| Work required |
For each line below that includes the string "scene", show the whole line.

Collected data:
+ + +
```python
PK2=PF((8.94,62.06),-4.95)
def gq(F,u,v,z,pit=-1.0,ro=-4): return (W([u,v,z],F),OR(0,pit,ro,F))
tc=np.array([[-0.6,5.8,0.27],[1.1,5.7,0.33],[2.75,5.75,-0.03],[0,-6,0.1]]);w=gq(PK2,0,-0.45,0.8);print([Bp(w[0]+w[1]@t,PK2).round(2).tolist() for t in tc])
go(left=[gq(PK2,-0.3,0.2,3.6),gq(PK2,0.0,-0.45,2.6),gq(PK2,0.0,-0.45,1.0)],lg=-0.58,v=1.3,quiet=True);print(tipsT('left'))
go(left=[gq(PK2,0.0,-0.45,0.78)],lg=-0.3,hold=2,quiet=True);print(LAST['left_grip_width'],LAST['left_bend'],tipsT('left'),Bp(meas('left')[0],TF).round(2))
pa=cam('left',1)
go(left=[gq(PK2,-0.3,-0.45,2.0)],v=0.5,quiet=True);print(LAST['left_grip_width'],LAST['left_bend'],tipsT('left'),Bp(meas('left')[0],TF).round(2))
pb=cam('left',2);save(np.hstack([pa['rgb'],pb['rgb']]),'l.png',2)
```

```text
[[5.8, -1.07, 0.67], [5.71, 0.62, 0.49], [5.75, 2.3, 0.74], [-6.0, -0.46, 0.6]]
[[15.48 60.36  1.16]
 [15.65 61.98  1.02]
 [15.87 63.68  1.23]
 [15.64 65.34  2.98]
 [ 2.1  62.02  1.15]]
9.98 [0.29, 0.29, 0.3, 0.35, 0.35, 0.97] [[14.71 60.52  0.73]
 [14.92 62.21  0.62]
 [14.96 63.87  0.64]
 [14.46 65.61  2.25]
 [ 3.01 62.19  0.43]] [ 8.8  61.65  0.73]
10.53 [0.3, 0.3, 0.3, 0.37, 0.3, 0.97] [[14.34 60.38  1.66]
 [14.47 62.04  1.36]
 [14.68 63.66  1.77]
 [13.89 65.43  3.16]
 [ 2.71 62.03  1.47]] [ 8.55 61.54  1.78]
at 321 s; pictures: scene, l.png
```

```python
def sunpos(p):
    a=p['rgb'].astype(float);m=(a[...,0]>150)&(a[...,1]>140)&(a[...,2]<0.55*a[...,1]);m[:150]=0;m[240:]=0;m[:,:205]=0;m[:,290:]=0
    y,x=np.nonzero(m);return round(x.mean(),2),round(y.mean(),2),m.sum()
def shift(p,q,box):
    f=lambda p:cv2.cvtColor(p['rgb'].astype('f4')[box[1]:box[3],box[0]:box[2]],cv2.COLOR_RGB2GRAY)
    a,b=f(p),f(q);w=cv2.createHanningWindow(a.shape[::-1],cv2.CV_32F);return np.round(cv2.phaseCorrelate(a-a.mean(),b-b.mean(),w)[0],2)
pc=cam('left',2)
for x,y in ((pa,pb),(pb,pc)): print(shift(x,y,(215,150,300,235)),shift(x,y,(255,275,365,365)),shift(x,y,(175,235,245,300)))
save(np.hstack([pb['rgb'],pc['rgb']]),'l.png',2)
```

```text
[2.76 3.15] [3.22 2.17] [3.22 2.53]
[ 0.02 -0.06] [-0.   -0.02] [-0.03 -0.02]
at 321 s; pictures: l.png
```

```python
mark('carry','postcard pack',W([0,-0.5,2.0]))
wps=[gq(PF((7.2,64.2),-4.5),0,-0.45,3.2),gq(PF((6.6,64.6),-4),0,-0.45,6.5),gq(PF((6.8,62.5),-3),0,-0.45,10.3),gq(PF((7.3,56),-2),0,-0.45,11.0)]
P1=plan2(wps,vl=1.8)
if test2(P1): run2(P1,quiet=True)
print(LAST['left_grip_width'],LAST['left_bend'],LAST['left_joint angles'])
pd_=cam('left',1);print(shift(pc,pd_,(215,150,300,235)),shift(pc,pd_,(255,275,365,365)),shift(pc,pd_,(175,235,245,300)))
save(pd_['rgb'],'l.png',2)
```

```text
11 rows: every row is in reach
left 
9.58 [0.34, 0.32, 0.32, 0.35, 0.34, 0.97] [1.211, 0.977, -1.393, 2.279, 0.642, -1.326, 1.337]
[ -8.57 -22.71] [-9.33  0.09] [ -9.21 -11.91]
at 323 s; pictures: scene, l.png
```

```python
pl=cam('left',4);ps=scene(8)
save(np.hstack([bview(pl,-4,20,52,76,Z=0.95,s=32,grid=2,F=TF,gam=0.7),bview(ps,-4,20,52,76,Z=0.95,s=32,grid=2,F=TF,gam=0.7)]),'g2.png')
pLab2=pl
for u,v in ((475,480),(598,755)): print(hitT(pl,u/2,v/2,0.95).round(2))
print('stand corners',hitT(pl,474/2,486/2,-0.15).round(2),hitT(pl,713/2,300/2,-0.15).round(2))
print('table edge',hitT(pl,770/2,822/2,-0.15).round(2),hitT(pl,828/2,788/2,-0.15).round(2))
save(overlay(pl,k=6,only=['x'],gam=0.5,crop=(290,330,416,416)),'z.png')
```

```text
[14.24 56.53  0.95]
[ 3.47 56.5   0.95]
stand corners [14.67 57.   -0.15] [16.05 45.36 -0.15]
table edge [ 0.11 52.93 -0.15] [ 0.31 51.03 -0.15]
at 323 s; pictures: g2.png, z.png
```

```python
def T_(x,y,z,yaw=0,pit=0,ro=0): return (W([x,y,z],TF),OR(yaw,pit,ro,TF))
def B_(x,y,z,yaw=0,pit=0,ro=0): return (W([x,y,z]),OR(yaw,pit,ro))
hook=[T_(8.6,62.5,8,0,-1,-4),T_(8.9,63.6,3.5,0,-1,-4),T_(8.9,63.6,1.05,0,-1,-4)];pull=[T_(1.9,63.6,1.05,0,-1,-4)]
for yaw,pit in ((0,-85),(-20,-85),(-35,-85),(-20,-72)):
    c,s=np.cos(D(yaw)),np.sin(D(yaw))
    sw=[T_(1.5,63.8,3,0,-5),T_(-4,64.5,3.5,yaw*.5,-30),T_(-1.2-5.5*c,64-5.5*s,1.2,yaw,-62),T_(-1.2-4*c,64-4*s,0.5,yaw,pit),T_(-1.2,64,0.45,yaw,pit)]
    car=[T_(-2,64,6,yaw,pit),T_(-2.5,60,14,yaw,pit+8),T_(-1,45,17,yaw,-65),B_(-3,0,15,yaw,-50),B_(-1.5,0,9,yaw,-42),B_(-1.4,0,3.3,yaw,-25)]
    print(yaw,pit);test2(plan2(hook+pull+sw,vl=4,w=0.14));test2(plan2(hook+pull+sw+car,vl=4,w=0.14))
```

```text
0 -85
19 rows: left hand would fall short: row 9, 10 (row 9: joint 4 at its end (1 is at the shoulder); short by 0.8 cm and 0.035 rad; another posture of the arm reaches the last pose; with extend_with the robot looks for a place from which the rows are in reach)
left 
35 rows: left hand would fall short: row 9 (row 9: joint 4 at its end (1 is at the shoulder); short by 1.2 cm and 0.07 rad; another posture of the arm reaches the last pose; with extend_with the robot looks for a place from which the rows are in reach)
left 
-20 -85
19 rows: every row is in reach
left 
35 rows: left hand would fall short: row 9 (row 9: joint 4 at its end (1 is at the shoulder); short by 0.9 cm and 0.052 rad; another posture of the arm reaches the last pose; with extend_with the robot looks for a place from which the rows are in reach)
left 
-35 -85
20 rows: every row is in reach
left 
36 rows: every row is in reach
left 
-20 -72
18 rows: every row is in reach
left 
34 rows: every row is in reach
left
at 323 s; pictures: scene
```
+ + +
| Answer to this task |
at 321 s; pictures: scene, l.png
at 323 s; pictures: scene, l.png
pl=cam('left',4);ps=scene(8)
at 323 s; pictures: scene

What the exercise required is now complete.